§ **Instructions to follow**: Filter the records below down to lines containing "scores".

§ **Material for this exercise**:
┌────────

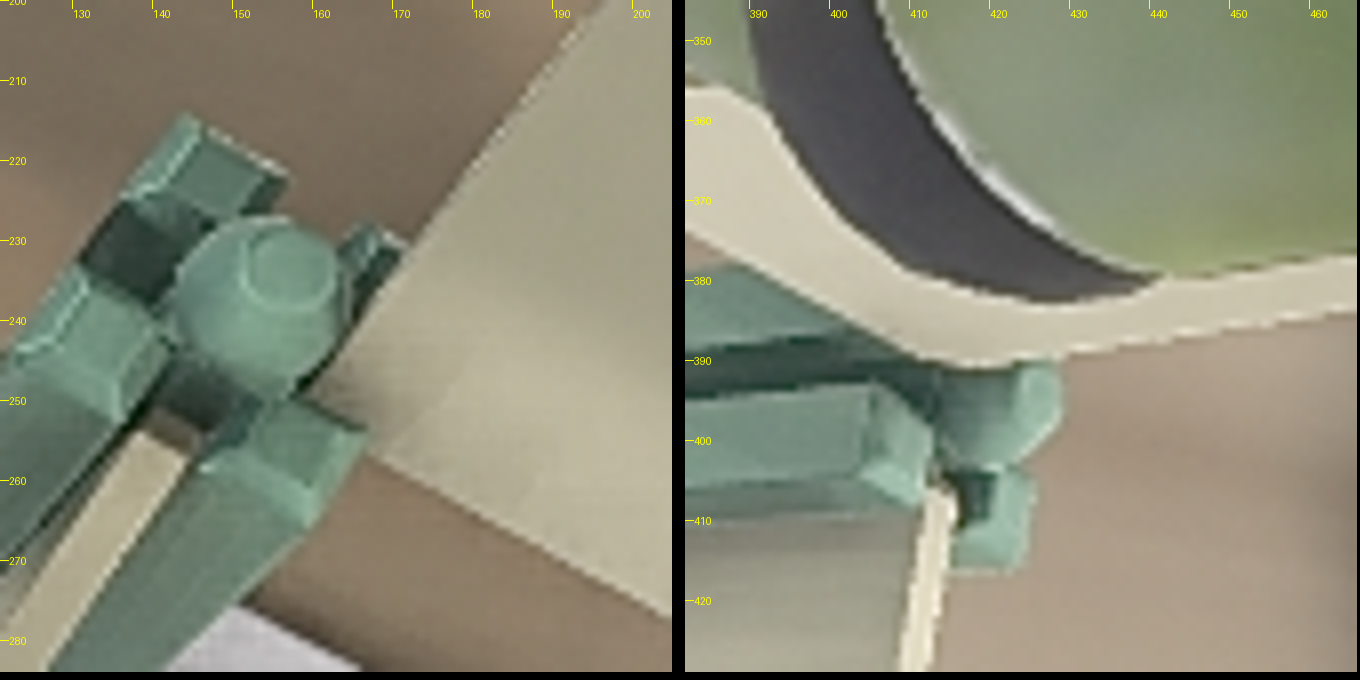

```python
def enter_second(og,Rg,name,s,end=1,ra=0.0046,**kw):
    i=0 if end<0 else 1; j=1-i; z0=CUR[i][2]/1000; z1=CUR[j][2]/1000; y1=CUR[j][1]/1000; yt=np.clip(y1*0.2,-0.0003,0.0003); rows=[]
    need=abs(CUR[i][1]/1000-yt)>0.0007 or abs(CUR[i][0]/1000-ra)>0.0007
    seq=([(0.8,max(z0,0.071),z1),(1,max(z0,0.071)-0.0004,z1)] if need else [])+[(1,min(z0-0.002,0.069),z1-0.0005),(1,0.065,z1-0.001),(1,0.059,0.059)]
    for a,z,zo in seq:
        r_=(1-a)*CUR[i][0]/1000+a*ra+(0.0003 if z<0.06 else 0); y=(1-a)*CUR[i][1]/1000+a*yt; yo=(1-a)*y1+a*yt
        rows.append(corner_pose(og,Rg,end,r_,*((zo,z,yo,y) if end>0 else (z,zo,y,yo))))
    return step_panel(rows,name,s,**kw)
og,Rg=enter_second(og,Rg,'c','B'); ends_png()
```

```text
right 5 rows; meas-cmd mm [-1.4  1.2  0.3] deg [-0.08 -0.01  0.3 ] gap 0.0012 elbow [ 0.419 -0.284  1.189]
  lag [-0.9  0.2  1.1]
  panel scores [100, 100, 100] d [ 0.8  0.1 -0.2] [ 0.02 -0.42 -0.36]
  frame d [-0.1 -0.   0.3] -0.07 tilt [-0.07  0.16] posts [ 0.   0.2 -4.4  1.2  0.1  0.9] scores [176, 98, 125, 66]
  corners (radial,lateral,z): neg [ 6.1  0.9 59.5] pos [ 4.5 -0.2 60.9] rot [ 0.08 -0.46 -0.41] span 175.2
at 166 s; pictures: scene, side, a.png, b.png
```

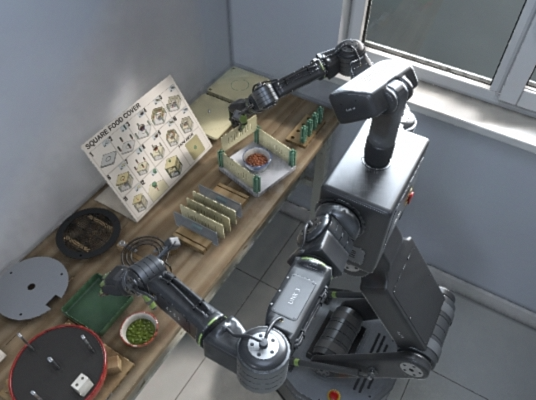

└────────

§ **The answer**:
  panel scores [100, 100, 100] d [ 0.8  0.1 -0.2] [ 0.02 -0.42 -0.36]
  frame d [-0.1 -0.   0.3] -0.07 tilt [-0.07  0.16] posts [ 0.   0.2 -4.4  1.2  0.1  0.9] scores [176, 98, 125, 66]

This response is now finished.